Но на этот раз ему не удалось поймать ни Лилиного, ни Марлениного взглядов: поняв, что этот вмазанный чудак всего лишь поэт, они мысленно выговорили в унисон «свабоден». Поэтов их заставляли выучивать наизусть в школе, и то было не по кайфу. «Ну и пошли вы, кобылы, в трещину, рагулихи дурные», — подумал в ответ Пепа и закурил совершенно брутальную «прилуцкую»[80], надеясь на еще большее обалдение или, иными словами, расширение сознания.

Карл-Йозеф смотрел в сторону окна, потому что сильнее всего ему хотелось подойти к Роме и увидеть что-то такое, что может видеть только она.

— Es ist heute so unglaublich sonnig, dass wir dort auf der Terasse sitzen konnten[81], — провозгласила пани Рома, не думая о последствиях.

Но слово Terasse расслышали и все прочие. У Лили и Марлены оно легко ассоциировалось с их фантастически открытыми купальниками. Артур Пепа подумал, что неплохо бы завалиться в шезлонг и дососать половину припрятанной под ванной ореховки прямо из бутылки. Коля еле удержалась, чтобы не сказать вслух: «Четвертый обруч — это объятья теплого ветра, кружение энергий». А Ярчик Волшебник, профессионал, сделав себе седьмой большой бутерброд с холодной телятиной, сыром, кружочками помидоров, листьями салата, майонезом, сардинами и кетчупом, спросил вдруг профессора Доктора:

— А вы… это самое… говорили, что смотрите продукцию Голливуда?.. У меня тут есть кассета с моим… ну, новым клипом. Про этого вашего… «Старый Антоныч» называется… Посмотрим?

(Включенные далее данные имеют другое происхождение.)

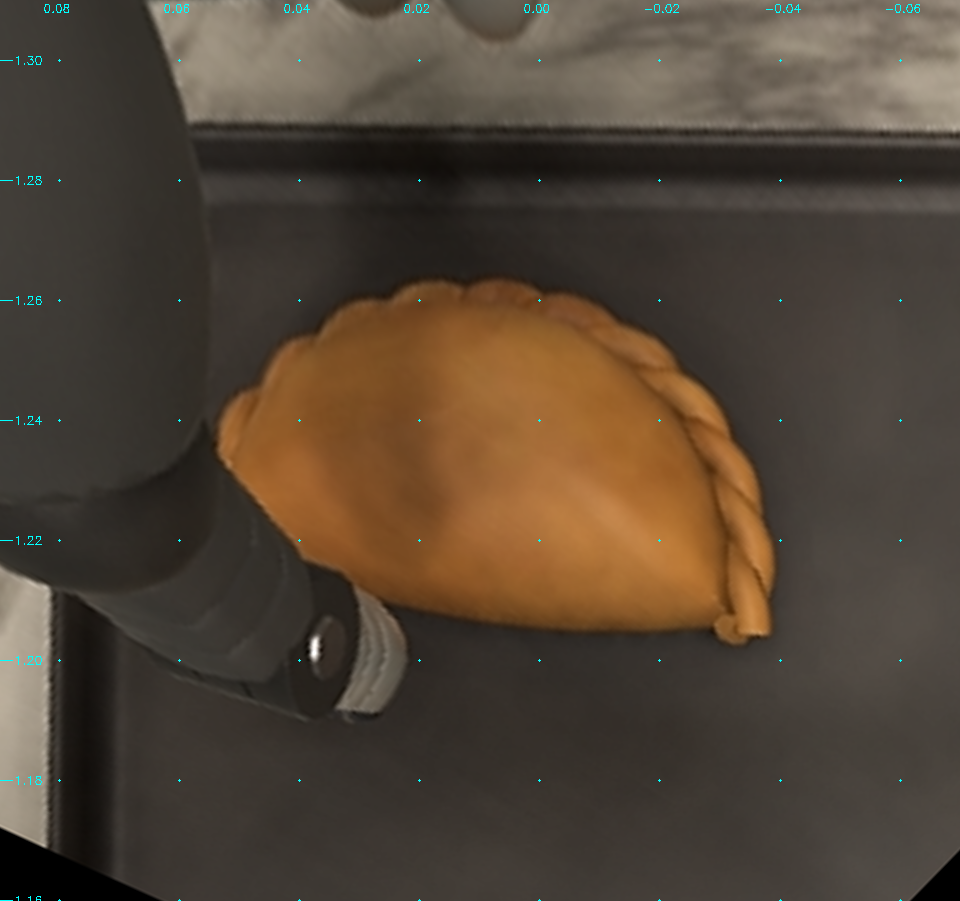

— Я всего лишь сказал, что каждая картина должна быть отражением глубокого чувства, — с доброжелательной улыбкой ответил ему профессор, — а «глубокое» означает «удивительное», тогда как «удивительное» означает «неведомое» и «незнаемое». Для того чтобы произведение искусства стало бессмертным, необходимо, чтобы оно вышло за границы человеческого.

— Ага, — кивнул режиссер, — это правильно. А вы, пан Артур? Мне ваше мнение тоже… ну это самое…

— Обращайся ко мне на ты, старик, — позволил ему Пепа.

А потом все снова умолкли, даже профессор Доктор — видимо, чтобы не раздражать суровых типов из персонала, не отвлекать их от размеренно-отстраненного убирания со стола всего, что полчаса назад еще могло называться завтраком.


На экране огромного плоского «Телефункена» мелькали черно-белые, главным образом под коричневую сепию, кадры, которые должны были бы ассоциироваться сразу с несколькими популярными стилистиками, прежде всего с ретро и андеграундом. Сам по себе этот технический выверт никакой новацией не был, ведь им уже успели донельзя попользоваться целые легионы киноделов — начиная с Бергмана и Тарковского и вплоть до недавнего «Мулен Ружа». Новым было то, что все это творилось во Львове: каждая секунда являла какой-то новый кадр с очередным закоулком, старым двором, мусорником, подвальным лабиринтом; однажды резко наклонилась, почти упав на зрителей, ратуша с трубачом, в другой раз — разлетелась в щепки взорванная Пороховая башня, потом какой-то дельтапланерист сломя голову падал на промышленные руины Подзамче, а его искусственные крылья отрывались и осыпались по частям, ударяясь о фабричные трубы и скелеты кранов. Это следовало понимать как знаки: дух катастрофы царил в этом мире, привкус апокалипсиса и конец концов.